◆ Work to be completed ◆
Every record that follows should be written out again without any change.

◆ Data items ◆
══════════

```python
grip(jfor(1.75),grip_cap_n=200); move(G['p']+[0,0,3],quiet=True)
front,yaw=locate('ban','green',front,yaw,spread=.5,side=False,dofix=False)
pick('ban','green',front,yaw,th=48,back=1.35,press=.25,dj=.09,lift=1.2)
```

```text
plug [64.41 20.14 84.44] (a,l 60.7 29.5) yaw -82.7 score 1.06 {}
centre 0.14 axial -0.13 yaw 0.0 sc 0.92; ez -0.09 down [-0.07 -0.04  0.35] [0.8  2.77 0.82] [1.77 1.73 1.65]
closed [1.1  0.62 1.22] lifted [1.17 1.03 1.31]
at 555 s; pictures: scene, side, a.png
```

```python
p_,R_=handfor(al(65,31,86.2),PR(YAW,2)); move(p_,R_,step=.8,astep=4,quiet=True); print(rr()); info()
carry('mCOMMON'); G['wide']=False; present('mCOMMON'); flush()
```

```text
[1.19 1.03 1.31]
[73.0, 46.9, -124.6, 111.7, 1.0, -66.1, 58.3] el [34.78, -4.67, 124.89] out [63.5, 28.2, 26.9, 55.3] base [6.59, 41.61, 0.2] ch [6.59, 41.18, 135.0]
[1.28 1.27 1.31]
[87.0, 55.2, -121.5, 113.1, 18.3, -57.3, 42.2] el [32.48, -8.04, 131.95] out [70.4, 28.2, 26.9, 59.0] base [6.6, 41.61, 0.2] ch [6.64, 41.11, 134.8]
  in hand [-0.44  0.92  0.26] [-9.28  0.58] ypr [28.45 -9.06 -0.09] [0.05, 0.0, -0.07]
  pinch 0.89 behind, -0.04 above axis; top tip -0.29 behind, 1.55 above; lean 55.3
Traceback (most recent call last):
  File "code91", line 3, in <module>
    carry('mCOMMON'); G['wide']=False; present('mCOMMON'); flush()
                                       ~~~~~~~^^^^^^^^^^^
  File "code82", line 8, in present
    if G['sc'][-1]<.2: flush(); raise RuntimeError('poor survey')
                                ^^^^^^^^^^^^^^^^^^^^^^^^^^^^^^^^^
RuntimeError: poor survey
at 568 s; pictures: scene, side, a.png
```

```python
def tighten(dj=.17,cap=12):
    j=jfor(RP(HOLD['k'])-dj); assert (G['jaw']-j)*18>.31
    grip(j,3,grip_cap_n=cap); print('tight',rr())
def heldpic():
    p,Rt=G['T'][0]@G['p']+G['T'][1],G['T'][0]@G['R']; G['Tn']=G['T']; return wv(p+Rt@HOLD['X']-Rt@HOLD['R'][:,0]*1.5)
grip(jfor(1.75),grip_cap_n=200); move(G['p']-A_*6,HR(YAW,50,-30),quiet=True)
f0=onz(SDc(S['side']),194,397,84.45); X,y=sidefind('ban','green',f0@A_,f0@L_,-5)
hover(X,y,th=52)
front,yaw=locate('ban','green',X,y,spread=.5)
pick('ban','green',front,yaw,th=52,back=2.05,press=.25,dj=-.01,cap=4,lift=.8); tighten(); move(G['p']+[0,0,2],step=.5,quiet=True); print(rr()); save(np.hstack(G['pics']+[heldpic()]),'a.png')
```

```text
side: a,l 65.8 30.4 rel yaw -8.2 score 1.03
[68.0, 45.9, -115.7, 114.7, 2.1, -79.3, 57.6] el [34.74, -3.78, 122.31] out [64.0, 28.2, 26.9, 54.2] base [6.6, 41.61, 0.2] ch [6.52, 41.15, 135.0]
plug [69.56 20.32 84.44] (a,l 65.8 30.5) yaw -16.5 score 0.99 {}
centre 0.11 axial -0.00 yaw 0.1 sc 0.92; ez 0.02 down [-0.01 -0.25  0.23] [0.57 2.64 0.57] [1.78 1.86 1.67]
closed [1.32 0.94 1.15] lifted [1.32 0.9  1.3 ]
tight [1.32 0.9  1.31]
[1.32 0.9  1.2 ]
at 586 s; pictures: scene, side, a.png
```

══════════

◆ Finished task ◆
```python
grip(jfor(1.75),grip_cap_n=200); move(G['p']+[0,0,3],quiet=True)
front,yaw=locate('ban','green',front,yaw,spread=.5,side=False,dofix=False)
pick('ban','green',front,yaw,th=48,back=1.35,press=.25,dj=.09,lift=1.2)
```

```text
plug [64.41 20.14 84.44] (a,l 60.7 29.5) yaw -82.7 score 1.06 {}
centre 0.14 axial -0.13 yaw 0.0 sc 0.92; ez -0.09 down [-0.07 -0.04  0.35] [0.8  2.77 0.82] [1.77 1.73 1.65]
closed [1.1  0.62 1.22] lifted [1.17 1.03 1.31]
at 555 s; pictures: scene, side, a.png
```

```python
p_,R_=handfor(al(65,31,86.2),PR(YAW,2)); move(p_,R_,step=.8,astep=4,quiet=True); print(rr()); info()
carry('mCOMMON'); G['wide']=False; present('mCOMMON'); flush()
```

```text
[1.19 1.03 1.31]
[73.0, 46.9, -124.6, 111.7, 1.0, -66.1, 58.3] el [34.78, -4.67, 124.89] out [63.5, 28.2, 26.9, 55.3] base [6.59, 41.61, 0.2] ch [6.59, 41.18, 135.0]
[1.28 1.27 1.31]
[87.0, 55.2, -121.5, 113.1, 18.3, -57.3, 42.2] el [32.48, -8.04, 131.95] out [70.4, 28.2, 26.9, 59.0] base [6.6, 41.61, 0.2] ch [6.64, 41.11, 134.8]
  in hand [-0.44  0.92  0.26] [-9.28  0.58] ypr [28.45 -9.06 -0.09] [0.05, 0.0, -0.07]
  pinch 0.89 behind, -0.04 above axis; top tip -0.29 behind, 1.55 above; lean 55.3
Traceback (most recent call last):
  File "code91", line 3, in <module>
    carry('mCOMMON'); G['wide']=False; present('mCOMMON'); flush()
                                       ~~~~~~~^^^^^^^^^^^
  File "code82", line 8, in present
    if G['sc'][-1]<.2: flush(); raise RuntimeError('poor survey')
                                ^^^^^^^^^^^^^^^^^^^^^^^^^^^^^^^^^
RuntimeError: poor survey
at 568 s; pictures: scene, side, a.png
```

```python
def tighten(dj=.17,cap=12):
    j=jfor(RP(HOLD['k'])-dj); assert (G['jaw']-j)*18>.31
    grip(j,3,grip_cap_n=cap); print('tight',rr())
def heldpic():
    p,Rt=G['T'][0]@G['p']+G['T'][1],G['T'][0]@G['R']; G['Tn']=G['T']; return wv(p+Rt@HOLD['X']-Rt@HOLD['R'][:,0]*1.5)
grip(jfor(1.75),grip_cap_n=200); move(G['p']-A_*6,HR(YAW,50,-30),quiet=True)
f0=onz(SDc(S['side']),194,397,84.45); X,y=sidefind('ban','green',f0@A_,f0@L_,-5)
hover(X,y,th=52)
front,yaw=locate('ban','green',X,y,spread=.5)
pick('ban','green',front,yaw,th=52,back=2.05,press=.25,dj=-.01,cap=4,lift=.8); tighten(); move(G['p']+[0,0,2],step=.5,quiet=True); print(rr()); save(np.hstack(G['pics']+[heldpic()]),'a.png')
```

```text
side: a,l 65.8 30.4 rel yaw -8.2 score 1.03
[68.0, 45.9, -115.7, 114.7, 2.1, -79.3, 57.6] el [34.74, -3.78, 122.31] out [64.0, 28.2, 26.9, 54.2] base [6.6, 41.61, 0.2] ch [6.52, 41.15, 135.0]
plug [69.56 20.32 84.44] (a,l 65.8 30.5) yaw -16.5 score 0.99 {}
centre 0.11 axial -0.00 yaw 0.1 sc 0.92; ez 0.02 down [-0.01 -0.25  0.23] [0.57 2.64 0.57] [1.78 1.86 1.67]
closed [1.32 0.94 1.15] lifted [1.32 0.9  1.3 ]
tight [1.32 0.9  1.31]
[1.32 0.9  1.2 ]
at 586 s; pictures: scene, side, a.png
```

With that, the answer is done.